Sergei Neretin

Personal information
- Full name: Sergei Vladimirovich Neretin
- Date of birth: 16 January 1980 (age 46)
- Height: 1.84 m (6 ft 1⁄2 in)
- Position: Midfielder; defender;

Senior career*
- Years: Team / Apps / (Gls)
- 1997–2000: FC Lokomotiv-2 Moscow / 139 / (6)
- 1999: FC Lokomotiv Moscow / 3 / (0)
- 2001: FC Lokomotiv Moscow (reserves) / 8 / (0)
- 2001: FC Zhenis / 12 / (2)
- 2004–2005: FC Sportakademklub Moscow / 46 / (9)
- 2005: FC Chkalovets-1936 Novosibirsk / 13 / (0)
- 2006–2007: FC Mashuk-KMV Pyatigorsk / 47 / (6)
- 2007–2008: FC Dynamo Bryansk / 28 / (0)
- 2008: FC Dynamo St.
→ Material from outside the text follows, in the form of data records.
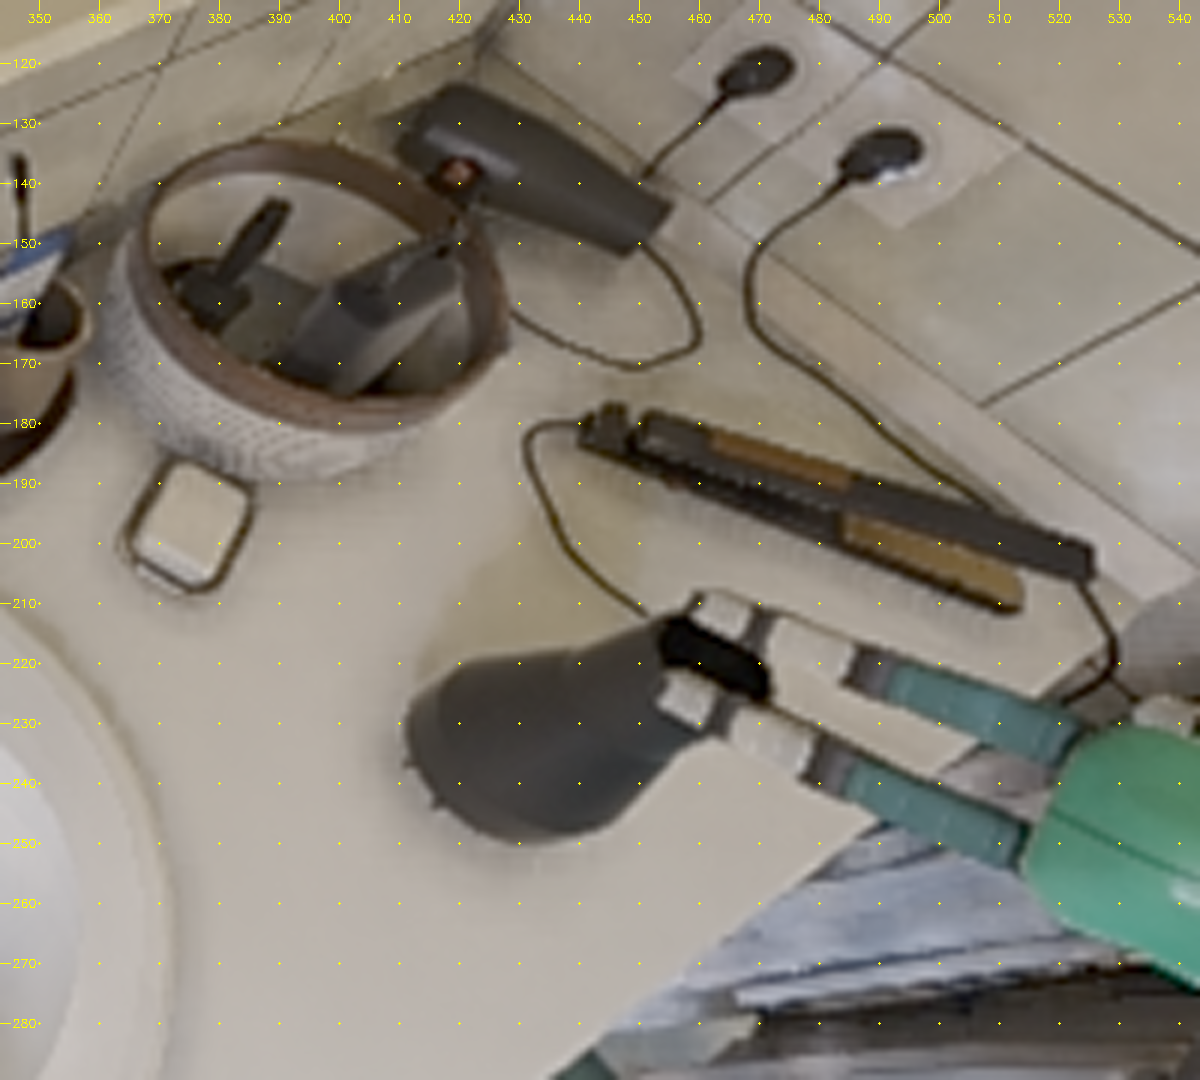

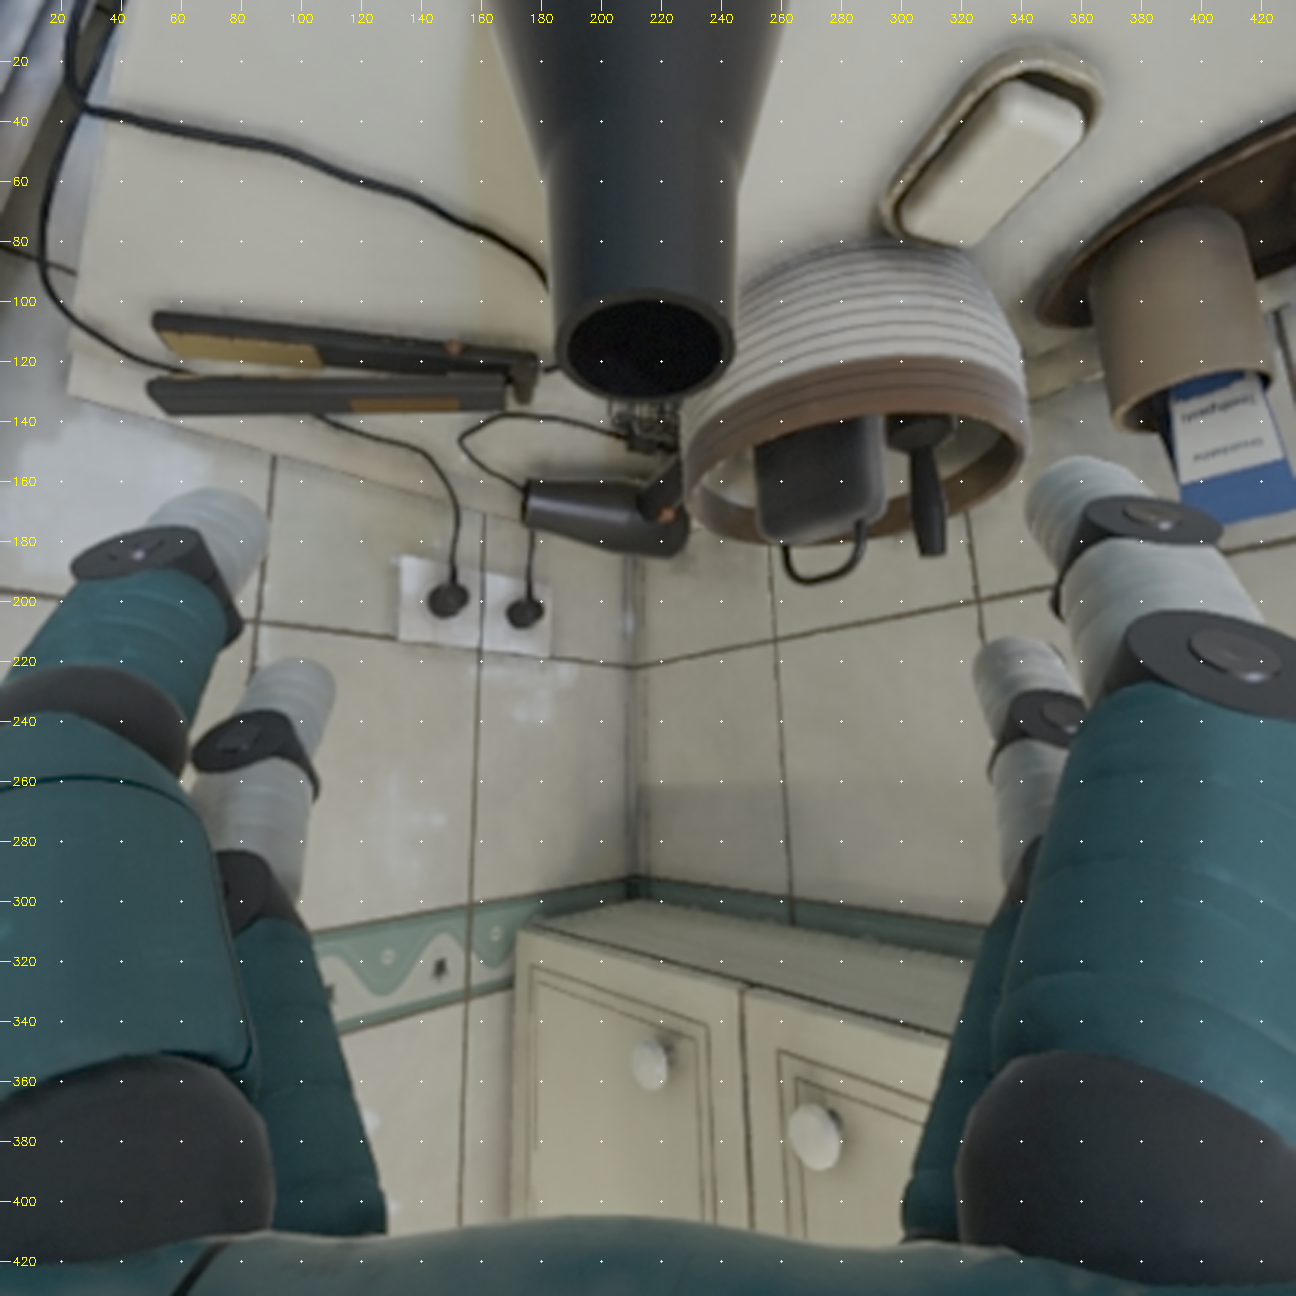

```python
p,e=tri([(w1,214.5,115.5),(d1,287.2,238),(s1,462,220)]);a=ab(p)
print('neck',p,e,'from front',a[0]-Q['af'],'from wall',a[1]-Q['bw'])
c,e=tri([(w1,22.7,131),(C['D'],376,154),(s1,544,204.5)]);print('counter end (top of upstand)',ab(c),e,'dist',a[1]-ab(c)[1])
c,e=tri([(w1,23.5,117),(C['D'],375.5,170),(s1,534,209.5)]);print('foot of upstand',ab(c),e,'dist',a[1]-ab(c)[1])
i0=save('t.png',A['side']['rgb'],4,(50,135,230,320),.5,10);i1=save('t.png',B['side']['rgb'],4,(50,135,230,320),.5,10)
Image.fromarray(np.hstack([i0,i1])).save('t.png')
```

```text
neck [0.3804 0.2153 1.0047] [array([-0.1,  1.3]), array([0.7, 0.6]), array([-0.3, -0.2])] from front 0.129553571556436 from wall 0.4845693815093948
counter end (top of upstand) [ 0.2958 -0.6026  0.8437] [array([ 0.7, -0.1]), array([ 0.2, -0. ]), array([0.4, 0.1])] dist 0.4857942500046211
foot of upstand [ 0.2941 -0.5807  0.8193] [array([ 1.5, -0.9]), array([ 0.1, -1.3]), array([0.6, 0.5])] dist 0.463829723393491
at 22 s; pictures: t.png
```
Petersburg / 12 / (2)

= Sergei Neretin =

Russian footballer

Sergei Vladimirovich Neretin (Серге́й Владимирович Неретин; born 16 January 1980) is a Russian former professional footballer.

==Honours==
- Russian Premier League runner-up: 1999.
- Kazakhstan Premier League champion: 2001.